The project schedule has been extended, Redmond said, primarily because contractor‑installed force mains in work zones 1–4 failed pressure testing and required rework. "These new force mains were not passing pressure tests," she said, and crews had to locate leaks, insert sleeves, replace whole pipe sections and change gaskets where installations did not meet contract requirements. Redmond told the board the county has completed the repair work and that pressure testing could be finished as early as the end of the month.

Redmond and other county staff described the milestone sequencing that governs the work: Milestone 1 for the conveyance contract is successful pressure testing and the system being ready to receive flows from the North Mercer Pump Station; that milestone must be achieved before the pump station contract can complete its operational testing. She said Lift Station 11 has already completed initial commissioning and operational testing and that North Mercer pump station testing awaits the conveyance milestone.

On project finances, Redmond reviewed the awarded low bid and subsequent change orders. The conveyance contract bid was cited as $62,200,000; executed change orders raised the revised contract total (presentation cited a figure near $67.9 million) and the county’s remaining balance to be billed is roughly $6.7 million. Redmond said nonconforming work is the contractor’s responsibility and that the county is enforcing contract requirements to ensure long service life for ratepayers.

Board members pressed county staff on long‑term capacity. Redmond said the design is sized for 2060 growth projections developed in coordination with the regional planning body. "Our modeling and comp planning accounts for that," she said. The county noted it used Puget Sound Regional Council numbers in modeling and offered to share more detailed model outputs if the board wished.

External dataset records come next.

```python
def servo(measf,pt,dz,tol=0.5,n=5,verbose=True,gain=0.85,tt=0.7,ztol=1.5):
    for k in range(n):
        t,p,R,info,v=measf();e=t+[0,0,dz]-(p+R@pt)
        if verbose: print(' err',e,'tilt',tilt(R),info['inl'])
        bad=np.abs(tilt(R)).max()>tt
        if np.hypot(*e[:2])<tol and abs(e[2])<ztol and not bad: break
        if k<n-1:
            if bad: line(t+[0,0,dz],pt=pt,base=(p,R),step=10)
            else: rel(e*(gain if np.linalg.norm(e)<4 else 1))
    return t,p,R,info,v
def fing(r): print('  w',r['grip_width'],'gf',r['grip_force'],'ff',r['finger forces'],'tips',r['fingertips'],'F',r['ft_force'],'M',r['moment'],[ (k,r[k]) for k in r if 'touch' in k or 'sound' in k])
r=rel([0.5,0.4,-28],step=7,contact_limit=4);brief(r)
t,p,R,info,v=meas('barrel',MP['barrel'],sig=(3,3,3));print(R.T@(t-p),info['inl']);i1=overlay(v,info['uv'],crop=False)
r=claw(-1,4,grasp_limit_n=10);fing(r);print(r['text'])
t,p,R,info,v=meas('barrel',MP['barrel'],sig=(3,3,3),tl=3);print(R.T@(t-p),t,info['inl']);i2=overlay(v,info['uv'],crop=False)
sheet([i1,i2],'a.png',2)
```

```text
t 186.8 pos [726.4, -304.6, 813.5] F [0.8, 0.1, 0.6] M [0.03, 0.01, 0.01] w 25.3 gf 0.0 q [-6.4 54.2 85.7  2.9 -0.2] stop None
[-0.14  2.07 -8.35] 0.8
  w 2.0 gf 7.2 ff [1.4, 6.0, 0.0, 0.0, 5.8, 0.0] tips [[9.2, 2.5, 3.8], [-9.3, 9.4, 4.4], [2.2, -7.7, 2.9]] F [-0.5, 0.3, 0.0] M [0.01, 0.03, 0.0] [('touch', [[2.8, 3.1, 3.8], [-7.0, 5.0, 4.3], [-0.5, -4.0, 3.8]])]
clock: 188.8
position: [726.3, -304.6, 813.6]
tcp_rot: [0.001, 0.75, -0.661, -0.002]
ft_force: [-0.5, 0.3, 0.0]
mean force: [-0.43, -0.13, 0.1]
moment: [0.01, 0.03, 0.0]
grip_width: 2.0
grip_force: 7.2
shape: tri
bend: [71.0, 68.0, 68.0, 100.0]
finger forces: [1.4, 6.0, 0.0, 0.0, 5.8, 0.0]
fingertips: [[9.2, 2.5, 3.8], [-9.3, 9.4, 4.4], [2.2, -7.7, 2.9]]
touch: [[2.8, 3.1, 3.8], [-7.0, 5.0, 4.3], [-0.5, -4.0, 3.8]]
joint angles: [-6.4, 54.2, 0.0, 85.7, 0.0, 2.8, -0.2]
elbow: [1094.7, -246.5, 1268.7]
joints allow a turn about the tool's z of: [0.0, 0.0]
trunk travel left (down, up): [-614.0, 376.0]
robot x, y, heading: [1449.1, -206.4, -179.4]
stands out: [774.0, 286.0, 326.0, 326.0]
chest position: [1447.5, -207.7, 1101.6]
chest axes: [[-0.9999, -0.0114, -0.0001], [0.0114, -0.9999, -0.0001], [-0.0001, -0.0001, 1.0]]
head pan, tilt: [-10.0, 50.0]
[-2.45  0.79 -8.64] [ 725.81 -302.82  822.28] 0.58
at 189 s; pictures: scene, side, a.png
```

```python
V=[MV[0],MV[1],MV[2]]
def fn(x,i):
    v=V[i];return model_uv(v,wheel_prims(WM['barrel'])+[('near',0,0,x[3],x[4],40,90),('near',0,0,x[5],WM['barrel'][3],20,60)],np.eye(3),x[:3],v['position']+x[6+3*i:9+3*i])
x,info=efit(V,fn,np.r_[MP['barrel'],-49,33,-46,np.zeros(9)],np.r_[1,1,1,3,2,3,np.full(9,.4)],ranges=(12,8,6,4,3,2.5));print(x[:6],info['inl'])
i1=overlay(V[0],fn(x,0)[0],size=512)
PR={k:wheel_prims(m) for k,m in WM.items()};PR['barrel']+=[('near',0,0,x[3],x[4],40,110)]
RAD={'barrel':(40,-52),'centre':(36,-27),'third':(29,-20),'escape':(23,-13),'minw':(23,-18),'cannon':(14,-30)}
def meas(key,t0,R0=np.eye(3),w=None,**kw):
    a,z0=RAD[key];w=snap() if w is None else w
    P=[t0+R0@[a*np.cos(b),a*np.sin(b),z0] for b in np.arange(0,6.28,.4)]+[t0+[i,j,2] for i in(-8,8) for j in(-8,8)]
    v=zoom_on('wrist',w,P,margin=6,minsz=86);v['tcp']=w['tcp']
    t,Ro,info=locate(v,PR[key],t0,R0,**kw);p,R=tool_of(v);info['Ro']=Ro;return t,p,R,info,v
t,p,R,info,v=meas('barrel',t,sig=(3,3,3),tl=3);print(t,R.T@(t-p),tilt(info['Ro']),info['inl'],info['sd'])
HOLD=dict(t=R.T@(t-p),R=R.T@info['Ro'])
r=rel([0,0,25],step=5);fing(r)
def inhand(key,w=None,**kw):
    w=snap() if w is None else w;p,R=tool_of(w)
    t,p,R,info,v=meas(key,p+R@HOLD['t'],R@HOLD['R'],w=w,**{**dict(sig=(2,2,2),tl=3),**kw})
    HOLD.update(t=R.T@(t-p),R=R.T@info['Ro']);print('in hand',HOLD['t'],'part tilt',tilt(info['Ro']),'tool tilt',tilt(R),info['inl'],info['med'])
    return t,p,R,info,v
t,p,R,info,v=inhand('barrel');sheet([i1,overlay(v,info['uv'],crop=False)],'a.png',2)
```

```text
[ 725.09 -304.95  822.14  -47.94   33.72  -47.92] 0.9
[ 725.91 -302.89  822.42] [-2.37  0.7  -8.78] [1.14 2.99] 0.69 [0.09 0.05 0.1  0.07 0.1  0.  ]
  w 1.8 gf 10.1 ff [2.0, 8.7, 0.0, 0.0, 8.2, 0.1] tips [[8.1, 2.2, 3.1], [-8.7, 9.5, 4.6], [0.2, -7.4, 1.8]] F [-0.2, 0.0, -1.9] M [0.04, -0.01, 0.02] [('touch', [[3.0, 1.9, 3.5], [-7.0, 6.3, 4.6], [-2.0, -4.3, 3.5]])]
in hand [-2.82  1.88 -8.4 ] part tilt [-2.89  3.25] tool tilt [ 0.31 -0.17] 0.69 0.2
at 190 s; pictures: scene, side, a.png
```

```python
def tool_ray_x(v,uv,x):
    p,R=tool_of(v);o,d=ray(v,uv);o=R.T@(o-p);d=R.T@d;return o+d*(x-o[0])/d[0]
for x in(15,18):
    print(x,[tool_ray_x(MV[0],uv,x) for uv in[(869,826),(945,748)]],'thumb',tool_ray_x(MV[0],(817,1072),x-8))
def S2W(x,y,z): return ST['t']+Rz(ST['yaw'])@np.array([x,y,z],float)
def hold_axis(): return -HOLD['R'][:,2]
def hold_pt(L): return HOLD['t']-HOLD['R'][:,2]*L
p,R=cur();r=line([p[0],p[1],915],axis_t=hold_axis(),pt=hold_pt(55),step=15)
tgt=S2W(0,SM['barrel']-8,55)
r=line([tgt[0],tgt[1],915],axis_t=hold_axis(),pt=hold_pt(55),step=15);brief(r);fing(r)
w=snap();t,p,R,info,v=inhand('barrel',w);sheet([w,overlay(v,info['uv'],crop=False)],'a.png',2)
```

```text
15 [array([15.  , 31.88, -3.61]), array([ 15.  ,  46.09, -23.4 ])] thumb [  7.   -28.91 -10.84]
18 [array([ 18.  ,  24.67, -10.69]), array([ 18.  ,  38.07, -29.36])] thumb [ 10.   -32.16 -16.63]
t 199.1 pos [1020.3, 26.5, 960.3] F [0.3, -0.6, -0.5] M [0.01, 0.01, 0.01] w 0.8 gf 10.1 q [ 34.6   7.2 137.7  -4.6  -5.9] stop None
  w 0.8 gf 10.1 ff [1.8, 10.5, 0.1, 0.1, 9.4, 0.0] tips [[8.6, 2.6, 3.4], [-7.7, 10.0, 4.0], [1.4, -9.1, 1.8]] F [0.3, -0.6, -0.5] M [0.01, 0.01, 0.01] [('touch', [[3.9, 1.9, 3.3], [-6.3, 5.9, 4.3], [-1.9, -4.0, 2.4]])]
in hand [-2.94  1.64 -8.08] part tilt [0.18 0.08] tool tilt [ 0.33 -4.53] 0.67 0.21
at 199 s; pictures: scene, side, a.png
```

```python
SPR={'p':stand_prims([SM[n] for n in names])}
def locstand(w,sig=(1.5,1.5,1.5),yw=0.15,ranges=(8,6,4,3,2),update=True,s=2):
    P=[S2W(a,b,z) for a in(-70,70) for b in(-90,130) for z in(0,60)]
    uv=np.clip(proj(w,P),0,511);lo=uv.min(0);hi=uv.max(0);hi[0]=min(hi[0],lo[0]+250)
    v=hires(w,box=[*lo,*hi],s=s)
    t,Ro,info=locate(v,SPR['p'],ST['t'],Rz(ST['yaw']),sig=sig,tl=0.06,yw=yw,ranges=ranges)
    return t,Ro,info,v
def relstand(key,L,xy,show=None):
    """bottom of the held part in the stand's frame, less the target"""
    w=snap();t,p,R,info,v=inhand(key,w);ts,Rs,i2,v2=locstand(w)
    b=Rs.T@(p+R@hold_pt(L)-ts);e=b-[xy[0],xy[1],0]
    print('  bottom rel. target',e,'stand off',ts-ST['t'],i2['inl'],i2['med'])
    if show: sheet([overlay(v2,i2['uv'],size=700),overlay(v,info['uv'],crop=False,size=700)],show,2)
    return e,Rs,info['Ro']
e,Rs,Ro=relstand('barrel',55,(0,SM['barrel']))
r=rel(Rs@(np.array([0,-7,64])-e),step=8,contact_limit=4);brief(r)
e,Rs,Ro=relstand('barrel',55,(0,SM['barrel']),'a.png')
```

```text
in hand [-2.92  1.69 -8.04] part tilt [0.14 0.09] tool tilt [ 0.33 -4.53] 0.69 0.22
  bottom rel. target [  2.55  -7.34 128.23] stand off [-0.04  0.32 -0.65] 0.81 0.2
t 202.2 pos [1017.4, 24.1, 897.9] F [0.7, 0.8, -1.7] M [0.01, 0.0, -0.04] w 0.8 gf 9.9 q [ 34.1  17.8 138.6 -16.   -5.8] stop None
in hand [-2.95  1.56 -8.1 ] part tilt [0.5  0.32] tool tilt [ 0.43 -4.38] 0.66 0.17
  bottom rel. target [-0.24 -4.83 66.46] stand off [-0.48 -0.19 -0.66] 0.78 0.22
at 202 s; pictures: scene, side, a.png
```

Redmond said the county has conducted targeted community outreach — door‑to‑door flyers, email notices to near neighbors and same‑day notifications when last‑minute contractor work arose — and is coordinating traffic control plans with the city. Board members asked whether upcoming local events and the light‑rail opening would conflict with construction; county staff said they do not expect significant construction in those specific spots at the critical times but will coordinate with city projects to minimize cumulative impacts.

King County staff also discussed rate implications. Olivia Robinson of King County WTD told the board the county has proposed sewer rate changes to its advisory group (MUPAC) and that rising regulatory and capital costs — including compliance with a long‑standing federal consent decree to control combined sewer overflows into Puget Sound — are among the drivers of rate increases. The county expects next steps in the rate process in April.

The board thanked county staff for the update and asked for follow‑up materials on modeling, pressure testing results and any forthcoming schedule adjustments. No formal action was required.